Вихров спускается по лестнице, а я смотрю ему вслед и закусываю губу до боли. Я так не смогу. Даже сейчас тяжело возвращаться в квартиру, где меня ждут торжествующий Вадим и его любовница. Это так унизительно и так больно. И хочется просто спросить: «За что?», но в ответ услышу только ворох оскорблений и новых унизительных слов.

В памяти всплывает улыбающееся личико Насти, а на коже — горящим клеймом чувствую прикосновения Ильи. Они — мой островок спасения, за который хочу схватиться, словно утопающий за брошенный в воду круг. Лишь бы только и дальше были рядом…


— Ну какая же он всё-таки сука! — не сдерживаясь кричит Тамара, которая заехала за мной три минуты назад и только моими уговорами осталась внизу и не стала подниматься в квартиру.

Мы подходим к её машине, а она распинает Персидского на чём свет стоит и совершенно не гнушается использовать матерные слова для связки падежей.

— Том, тише, нас сейчас все соседи услышат.

— И пусть слышат.
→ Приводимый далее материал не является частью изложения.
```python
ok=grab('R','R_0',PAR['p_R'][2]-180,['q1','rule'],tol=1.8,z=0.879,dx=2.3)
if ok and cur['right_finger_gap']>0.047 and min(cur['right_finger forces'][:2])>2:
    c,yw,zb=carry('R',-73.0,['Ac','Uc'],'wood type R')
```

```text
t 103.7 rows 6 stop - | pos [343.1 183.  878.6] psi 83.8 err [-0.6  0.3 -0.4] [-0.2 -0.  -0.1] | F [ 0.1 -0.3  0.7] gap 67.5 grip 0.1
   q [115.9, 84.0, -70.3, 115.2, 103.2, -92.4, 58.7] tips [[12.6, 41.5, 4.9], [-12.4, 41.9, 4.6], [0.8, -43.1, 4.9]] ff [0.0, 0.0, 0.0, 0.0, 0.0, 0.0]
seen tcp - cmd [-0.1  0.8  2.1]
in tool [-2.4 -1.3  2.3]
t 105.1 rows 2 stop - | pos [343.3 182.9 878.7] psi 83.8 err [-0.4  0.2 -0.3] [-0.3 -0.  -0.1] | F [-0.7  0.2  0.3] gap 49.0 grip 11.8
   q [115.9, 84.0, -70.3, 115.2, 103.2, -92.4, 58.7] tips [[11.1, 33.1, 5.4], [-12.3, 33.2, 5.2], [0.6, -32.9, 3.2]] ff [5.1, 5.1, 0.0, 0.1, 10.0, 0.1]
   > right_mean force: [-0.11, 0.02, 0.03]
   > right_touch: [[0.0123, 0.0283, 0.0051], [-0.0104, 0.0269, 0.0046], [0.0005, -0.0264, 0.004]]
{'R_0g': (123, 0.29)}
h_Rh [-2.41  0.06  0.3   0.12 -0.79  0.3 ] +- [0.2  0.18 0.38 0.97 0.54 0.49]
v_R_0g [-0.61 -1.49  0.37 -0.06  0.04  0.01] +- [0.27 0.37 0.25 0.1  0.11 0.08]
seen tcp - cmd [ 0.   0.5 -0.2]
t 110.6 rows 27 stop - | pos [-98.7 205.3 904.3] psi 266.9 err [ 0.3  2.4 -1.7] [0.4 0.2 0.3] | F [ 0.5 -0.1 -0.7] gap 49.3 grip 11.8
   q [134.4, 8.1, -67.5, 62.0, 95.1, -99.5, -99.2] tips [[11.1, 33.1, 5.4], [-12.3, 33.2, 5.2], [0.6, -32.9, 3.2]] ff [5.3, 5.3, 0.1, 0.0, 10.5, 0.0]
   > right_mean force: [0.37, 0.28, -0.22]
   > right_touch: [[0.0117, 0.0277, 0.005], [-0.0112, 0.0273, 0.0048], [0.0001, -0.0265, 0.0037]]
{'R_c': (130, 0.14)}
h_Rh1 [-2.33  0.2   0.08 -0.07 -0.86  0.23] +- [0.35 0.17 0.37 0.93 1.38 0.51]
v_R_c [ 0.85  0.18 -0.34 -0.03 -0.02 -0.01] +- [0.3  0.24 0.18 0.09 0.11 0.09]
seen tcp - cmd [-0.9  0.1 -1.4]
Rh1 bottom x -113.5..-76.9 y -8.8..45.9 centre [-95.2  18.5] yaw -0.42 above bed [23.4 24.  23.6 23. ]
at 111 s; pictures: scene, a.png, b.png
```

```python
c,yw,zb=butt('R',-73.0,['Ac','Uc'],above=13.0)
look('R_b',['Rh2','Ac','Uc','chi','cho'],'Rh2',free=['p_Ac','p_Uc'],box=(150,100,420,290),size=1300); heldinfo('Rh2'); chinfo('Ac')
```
Пусть все знают, какая мразь поселилась прямо у них под носом.

Тамара дёргает ручку дверцы, не сразу открывает ту и едва не рычит от злости, а я чувствую, что успокаиваюсь. Ощущение, что осталась один на один со своей бедой, теперь поделено надвое.

— Так, дай мне отдышаться, — просит Тома, барабаня по рулю пальцами. — Иначе куда-нибудь врежемся, если поедем прямо сейчас.

— Окей.

— Ты вообще как? — поворачивается она ко мне.

А что я могу ей ответить? Ещё ночью была на седьмом небе, а сейчас на душе так дерьмово, хоть стреляйся?

— Плохо. Даже врать не буду. Из меня будто внутренности вытряхнули, перемешали и обратно запихнули.